Of course, the trade-off for this is that the integration tests are no longer testing as close to the application as they could be, but that’s why we have functional tests as well, which run through the instaled application, on top of a real SQL Server instance. You can still choose to run the integration tests with an SQL Server connection if you want, but now you can use the much faster and easier to manage in-memory database as well.

Conclusion

Effort is awesome. Apart from the problems caused by using SQL Server specific annotations on common entities, Effort was extremely easy to setup and configure.

I can’t really hold the usage of SQL Server specific types against the original developers though, as I can’t imagine they saw the code ever being run on a non-SQL Server provider. Granted, it would have been nice if they had of isolated the SQL Server specific stuff from the core functionality, but that would have been unnecessary for their needs at the time, so I understand.

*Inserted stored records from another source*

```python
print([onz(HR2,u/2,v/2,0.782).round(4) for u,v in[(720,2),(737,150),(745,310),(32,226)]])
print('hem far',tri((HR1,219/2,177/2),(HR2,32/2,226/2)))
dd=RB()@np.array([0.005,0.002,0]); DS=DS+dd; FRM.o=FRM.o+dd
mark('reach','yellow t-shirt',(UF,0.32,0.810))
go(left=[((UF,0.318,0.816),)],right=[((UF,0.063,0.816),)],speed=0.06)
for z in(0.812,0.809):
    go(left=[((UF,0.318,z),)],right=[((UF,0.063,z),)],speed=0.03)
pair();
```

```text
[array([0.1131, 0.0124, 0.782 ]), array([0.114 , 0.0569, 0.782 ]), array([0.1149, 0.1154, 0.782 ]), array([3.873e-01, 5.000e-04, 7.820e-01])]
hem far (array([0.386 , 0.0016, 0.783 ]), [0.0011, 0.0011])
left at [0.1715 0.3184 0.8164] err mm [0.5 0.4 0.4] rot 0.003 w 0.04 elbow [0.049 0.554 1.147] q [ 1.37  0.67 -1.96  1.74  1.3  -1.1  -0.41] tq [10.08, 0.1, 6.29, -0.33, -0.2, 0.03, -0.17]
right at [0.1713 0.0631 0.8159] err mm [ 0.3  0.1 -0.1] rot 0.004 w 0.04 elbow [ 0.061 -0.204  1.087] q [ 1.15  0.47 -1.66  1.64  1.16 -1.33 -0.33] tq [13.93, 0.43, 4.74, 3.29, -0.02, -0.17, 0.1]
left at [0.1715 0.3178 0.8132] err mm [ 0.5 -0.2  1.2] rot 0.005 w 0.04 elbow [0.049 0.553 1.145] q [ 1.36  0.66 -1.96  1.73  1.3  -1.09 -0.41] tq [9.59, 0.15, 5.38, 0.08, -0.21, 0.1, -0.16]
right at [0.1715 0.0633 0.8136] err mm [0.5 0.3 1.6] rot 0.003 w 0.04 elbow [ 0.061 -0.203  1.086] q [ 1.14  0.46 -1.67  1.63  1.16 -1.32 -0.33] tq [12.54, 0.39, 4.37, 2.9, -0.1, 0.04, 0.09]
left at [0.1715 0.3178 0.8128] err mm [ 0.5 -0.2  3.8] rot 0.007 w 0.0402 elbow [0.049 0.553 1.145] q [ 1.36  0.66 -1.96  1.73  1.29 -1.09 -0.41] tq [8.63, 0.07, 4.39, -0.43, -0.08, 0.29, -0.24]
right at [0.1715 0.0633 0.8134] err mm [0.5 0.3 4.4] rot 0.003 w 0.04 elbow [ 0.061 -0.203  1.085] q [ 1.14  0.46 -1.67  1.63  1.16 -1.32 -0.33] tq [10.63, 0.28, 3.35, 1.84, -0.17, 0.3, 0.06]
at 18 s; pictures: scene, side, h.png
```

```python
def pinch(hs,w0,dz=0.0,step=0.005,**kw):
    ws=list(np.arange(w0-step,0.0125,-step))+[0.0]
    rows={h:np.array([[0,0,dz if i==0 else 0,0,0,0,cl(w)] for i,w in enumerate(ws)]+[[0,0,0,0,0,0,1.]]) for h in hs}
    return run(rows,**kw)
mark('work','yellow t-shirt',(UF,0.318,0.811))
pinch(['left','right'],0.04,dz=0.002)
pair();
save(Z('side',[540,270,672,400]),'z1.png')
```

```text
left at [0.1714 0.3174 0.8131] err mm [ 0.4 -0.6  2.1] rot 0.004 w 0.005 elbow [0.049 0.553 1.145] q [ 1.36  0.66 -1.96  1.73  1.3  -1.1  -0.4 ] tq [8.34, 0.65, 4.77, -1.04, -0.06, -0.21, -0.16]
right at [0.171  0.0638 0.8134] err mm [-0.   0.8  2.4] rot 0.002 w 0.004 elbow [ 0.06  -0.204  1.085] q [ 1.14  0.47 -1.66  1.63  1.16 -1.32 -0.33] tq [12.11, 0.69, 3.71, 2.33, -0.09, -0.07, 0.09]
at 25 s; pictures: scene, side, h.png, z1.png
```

The biggest problem I ran into was the incredibly unhelpful error message coming from EF6 with regards to the unsupported types. If the exception had stated what the type was that couldn’t be found and for which property in which class, I wouldn’t have had to go to so much trouble to find out what the actual problem was.

Its never good being confronted with an entirely useless exception message, and we have to always be careful to make sure that our exceptions fully communicate the problem so that they help future developers, instead of just getting in the way.

A little Effort goes a long way after all.